I have a Bash script that needs to call a command that will require quotes for one of it's arguments. When I run the command
myTimeCommand --time="2018 04 23 1100" -o /tmp/myOutput ~/myInput
from the command line, it works fine. In my script, I want to pass "2018 04 23 1100" as a parameter and send it directly to the command.
myScript --time="2018 04 23 1100"
But, when I try this, I get an error message that
""2018" is not a valid time.
I'm using getopt
to parse the parameters. Here's my script
OPTIONS=t:
LONGOPTIONS=time:
PARSED=$(getopt --options=$OPTIONS --longoptions=$LONGOPTIONS --name "$0" -- "$@")
echo ${PARSED}
# read getopt’s output this way to handle the quoting right:
eval set -- "$PARSED"
# now enjoy the options in order and nicely split until we see --
while true; do
echo "option: ${1}"
case "$1" in
-t|--time)
timeBase="$2"
timeBase="--time=\"${timeBase}\""
shift 2
;;
--)
shift
break
;;
*)
echo "Programming error"
exit 3
;;
esac
done
echo ${timeBase}
myTimeCommand ${timeBase} -o /tmp/myOutput ~/myInput
EDIT: Removed the runCommand()
function. While this produced some good comments, detracted from the issue at hand - copying quoted parameters to run with a command.
Second example:
Text file (myTest.txt
) with
I have a Bash script that needs to call a command that will require quotes for one of it's arguments. When I run the command
myTimeCommand --time="2018 04 23 1100" -o /tmp/myOutput ~/myInput
from the command line, it works fine. In my script, I want to pass "2018 04 23 1100" as a parameter and send it directly to the command.
When I run grep "command line" myTest.txt
I get a hit for the last line (as expected).
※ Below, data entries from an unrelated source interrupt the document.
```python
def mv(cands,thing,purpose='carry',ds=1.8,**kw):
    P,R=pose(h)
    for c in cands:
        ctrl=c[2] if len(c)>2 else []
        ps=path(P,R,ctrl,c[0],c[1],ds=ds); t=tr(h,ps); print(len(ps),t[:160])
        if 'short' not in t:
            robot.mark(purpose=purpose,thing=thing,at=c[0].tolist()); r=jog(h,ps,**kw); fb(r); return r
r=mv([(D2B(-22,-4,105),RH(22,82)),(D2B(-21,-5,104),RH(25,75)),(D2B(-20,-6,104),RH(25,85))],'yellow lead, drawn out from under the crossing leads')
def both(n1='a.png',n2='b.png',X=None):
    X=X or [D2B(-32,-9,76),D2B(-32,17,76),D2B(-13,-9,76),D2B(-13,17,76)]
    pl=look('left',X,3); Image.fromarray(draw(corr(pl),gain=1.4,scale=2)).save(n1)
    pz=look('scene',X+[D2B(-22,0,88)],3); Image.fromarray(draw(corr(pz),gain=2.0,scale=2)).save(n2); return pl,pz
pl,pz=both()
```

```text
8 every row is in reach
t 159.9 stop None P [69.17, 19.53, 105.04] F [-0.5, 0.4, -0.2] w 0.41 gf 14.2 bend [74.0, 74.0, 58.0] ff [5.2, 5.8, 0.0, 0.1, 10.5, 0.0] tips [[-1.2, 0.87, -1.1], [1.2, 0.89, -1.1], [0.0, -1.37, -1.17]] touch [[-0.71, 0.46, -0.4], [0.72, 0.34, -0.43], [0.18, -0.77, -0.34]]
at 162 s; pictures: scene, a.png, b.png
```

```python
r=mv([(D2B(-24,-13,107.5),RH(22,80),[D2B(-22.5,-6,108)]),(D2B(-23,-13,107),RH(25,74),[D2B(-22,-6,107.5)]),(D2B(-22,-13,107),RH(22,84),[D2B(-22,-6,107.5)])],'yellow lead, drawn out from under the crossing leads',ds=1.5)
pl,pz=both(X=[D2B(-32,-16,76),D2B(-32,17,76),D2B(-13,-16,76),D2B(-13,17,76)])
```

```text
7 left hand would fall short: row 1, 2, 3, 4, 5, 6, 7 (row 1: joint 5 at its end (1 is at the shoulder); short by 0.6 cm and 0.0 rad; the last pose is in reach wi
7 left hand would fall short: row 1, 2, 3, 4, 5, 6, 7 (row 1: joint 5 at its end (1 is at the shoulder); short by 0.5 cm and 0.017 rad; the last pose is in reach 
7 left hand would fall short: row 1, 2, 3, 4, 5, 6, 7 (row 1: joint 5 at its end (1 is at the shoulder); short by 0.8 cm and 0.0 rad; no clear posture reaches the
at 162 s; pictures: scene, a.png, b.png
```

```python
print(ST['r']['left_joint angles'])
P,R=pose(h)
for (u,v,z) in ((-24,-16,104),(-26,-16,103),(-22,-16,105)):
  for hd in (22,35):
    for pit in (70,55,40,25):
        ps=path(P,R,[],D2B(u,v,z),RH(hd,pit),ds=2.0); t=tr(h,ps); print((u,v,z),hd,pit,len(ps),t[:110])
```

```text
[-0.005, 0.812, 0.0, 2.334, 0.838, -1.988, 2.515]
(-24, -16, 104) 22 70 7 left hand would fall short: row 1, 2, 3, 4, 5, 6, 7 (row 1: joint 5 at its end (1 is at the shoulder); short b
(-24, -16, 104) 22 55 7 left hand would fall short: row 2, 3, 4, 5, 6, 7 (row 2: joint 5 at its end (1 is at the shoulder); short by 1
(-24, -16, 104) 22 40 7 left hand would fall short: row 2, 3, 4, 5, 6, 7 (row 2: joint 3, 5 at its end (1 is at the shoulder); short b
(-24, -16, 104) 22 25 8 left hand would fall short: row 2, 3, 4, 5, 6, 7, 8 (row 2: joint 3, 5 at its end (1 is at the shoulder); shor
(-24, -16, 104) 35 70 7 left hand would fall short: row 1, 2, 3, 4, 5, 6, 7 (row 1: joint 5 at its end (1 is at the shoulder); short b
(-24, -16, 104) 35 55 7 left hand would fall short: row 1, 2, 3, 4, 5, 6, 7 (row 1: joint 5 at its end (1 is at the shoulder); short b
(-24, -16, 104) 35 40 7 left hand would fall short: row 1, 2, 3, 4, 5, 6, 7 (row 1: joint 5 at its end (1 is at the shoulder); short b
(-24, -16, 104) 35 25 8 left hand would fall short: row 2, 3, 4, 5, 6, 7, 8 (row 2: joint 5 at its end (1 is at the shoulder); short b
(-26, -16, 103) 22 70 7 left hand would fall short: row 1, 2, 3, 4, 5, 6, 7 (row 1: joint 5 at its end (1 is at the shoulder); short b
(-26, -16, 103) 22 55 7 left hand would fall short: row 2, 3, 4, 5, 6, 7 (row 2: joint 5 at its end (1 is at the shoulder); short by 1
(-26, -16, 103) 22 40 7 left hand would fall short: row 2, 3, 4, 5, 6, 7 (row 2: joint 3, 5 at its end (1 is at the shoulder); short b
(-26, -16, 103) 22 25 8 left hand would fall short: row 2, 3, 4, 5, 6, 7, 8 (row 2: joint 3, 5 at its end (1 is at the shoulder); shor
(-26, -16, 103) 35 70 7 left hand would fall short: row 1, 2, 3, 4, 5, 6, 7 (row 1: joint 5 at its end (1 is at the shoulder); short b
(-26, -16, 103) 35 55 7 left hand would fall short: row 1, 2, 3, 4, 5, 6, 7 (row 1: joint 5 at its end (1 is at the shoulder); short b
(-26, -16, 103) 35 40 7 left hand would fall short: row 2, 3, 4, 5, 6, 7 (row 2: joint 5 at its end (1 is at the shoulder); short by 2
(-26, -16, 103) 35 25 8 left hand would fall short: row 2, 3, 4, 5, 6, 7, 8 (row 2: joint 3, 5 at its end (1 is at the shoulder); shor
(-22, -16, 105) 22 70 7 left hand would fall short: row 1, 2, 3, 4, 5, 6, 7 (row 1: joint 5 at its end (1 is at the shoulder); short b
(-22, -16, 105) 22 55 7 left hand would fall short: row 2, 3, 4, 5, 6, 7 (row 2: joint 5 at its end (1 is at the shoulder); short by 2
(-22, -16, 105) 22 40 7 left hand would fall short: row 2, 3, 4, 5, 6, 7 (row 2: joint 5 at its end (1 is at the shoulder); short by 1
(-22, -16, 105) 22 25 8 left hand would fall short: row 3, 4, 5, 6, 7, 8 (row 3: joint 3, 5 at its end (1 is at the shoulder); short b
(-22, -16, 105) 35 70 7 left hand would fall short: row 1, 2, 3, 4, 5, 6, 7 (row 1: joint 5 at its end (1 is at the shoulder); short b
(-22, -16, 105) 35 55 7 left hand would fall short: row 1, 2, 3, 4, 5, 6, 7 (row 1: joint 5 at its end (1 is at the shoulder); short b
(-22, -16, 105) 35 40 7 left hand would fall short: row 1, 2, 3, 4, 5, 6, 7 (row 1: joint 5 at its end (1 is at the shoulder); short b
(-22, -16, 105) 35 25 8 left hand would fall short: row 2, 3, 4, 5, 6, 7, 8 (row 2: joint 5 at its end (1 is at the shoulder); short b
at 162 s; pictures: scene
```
When I modify the script to
OPTIONS=s:
LONGOPTIONS=str:
PARSED=$(getopt --options=$OPTIONS --longoptions=$LONGOPTIONS --name "$0" -- "$@")
echo ${PARSED}
# read getopt’s output this way to handle the quoting right:
eval set -- "$PARSED"
# now enjoy the options in order and nicely split until we see --
while true; do
echo "option: ${1}"
case "$1" in
-s|--str)
sStr="\"$2\""
shift 2
;;
--)
shift
break
;;
*)
echo "Programming error"
exit 3
;;
esac
done
echo "grep ${sStr} myTest.txt"
grep ${sStr} myTest.txt
The echo shows the command as expected, but the actual grep fails
-bash-4.2~>./extText --str="command line"
grep "command line" myTest.txt
grep: line": No such file or directory
How do I call grep with the parameter I passed in ("command line" in this case)?